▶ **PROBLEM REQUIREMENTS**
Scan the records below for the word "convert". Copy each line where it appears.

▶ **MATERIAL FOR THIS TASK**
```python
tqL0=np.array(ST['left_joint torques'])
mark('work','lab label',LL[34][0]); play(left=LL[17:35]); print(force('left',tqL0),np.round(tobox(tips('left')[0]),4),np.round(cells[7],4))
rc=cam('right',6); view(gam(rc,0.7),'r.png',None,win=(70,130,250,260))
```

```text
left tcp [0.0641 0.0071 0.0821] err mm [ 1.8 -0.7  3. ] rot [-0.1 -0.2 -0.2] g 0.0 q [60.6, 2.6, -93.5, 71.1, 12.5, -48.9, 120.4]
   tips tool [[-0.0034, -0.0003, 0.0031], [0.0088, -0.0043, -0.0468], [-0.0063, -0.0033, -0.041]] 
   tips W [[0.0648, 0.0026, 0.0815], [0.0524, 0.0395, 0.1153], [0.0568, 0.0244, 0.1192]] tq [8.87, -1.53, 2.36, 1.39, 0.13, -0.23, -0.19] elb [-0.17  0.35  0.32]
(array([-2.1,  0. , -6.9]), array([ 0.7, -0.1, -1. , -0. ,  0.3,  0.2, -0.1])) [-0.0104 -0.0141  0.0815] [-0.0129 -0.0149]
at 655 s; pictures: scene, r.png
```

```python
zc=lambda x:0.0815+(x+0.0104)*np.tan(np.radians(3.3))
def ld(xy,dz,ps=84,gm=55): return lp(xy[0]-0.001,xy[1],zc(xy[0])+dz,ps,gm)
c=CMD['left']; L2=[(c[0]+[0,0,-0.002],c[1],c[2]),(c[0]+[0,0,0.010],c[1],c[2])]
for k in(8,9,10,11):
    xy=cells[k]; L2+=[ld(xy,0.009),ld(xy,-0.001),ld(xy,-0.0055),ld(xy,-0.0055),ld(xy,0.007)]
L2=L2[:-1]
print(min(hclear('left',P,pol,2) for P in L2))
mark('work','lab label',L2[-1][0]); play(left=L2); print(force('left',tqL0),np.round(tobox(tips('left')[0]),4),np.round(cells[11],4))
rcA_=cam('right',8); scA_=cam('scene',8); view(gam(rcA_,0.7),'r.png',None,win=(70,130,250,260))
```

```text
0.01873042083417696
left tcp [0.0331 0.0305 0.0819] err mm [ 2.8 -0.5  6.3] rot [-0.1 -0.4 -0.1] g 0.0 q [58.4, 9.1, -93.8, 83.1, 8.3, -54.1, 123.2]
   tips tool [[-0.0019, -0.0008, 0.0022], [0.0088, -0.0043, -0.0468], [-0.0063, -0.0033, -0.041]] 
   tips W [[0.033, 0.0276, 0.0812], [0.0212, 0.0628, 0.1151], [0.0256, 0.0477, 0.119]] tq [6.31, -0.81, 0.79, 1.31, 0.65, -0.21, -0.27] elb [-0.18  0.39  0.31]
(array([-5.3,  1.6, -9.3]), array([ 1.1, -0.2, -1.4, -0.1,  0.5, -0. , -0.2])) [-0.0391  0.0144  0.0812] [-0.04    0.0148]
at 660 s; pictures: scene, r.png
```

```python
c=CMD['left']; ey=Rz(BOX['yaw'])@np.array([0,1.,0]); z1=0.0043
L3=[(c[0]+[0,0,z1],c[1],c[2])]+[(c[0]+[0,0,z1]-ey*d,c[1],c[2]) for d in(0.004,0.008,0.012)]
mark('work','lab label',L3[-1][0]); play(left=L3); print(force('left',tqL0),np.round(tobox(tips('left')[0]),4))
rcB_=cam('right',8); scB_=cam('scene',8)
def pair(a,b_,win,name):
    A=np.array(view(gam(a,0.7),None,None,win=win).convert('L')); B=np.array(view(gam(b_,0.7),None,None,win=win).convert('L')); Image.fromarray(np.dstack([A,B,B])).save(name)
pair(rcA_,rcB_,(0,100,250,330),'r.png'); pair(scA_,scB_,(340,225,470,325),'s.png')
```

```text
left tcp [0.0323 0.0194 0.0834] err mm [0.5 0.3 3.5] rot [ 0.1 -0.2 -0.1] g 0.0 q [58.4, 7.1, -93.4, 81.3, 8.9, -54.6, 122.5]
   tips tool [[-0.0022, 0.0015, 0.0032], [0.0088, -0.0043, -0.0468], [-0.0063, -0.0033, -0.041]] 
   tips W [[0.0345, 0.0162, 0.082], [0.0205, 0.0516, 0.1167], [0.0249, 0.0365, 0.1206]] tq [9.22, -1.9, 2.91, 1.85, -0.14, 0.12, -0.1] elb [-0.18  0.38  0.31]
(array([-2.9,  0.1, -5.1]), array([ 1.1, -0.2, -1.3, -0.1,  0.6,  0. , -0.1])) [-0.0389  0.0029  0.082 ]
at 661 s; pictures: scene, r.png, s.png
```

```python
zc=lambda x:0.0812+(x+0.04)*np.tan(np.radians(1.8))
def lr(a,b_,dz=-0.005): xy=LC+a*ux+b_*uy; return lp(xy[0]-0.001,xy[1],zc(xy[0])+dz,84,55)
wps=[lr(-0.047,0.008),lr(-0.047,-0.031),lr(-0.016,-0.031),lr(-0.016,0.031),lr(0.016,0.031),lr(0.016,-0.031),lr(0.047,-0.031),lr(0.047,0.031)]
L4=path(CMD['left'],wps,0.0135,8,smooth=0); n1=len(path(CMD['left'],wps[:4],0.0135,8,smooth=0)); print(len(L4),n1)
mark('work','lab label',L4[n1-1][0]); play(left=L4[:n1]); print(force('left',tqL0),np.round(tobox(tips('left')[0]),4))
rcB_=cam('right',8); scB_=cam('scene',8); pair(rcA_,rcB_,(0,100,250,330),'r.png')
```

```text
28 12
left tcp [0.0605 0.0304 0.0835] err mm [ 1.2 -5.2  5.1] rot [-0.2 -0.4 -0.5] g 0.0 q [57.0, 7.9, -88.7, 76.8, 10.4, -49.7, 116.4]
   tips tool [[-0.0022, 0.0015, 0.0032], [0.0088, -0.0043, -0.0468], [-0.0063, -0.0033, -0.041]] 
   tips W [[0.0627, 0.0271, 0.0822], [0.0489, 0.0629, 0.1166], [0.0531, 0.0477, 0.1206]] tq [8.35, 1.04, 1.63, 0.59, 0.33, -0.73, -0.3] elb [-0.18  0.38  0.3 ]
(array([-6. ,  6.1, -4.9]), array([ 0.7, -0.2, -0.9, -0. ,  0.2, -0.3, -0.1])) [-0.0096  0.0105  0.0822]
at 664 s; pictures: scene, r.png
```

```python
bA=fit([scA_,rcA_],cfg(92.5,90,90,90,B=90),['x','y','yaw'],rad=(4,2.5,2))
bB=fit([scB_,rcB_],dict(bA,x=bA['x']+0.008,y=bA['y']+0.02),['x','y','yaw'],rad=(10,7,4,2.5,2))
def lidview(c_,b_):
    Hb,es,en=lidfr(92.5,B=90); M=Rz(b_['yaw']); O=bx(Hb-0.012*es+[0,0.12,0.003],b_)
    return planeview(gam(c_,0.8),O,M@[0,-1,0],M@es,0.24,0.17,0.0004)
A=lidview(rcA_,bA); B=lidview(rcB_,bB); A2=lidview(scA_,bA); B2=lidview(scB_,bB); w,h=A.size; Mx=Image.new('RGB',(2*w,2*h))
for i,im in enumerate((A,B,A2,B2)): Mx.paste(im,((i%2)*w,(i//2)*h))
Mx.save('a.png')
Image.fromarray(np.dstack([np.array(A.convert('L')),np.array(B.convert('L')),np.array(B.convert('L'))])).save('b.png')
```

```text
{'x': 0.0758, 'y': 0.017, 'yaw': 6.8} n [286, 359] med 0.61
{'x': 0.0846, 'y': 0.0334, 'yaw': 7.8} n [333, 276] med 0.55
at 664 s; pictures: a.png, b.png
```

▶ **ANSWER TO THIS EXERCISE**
    A=np.array(view(gam(a,0.7),None,None,win=win).convert('L')); B=np.array(view(gam(b_,0.7),None,None,win=win).convert('L')); Image.fromarray(np.dstack([A,B,B])).save(name)
Image.fromarray(np.dstack([np.array(A.convert('L')),np.array(B.convert('L')),np.array(B.convert('L'))])).save('b.png')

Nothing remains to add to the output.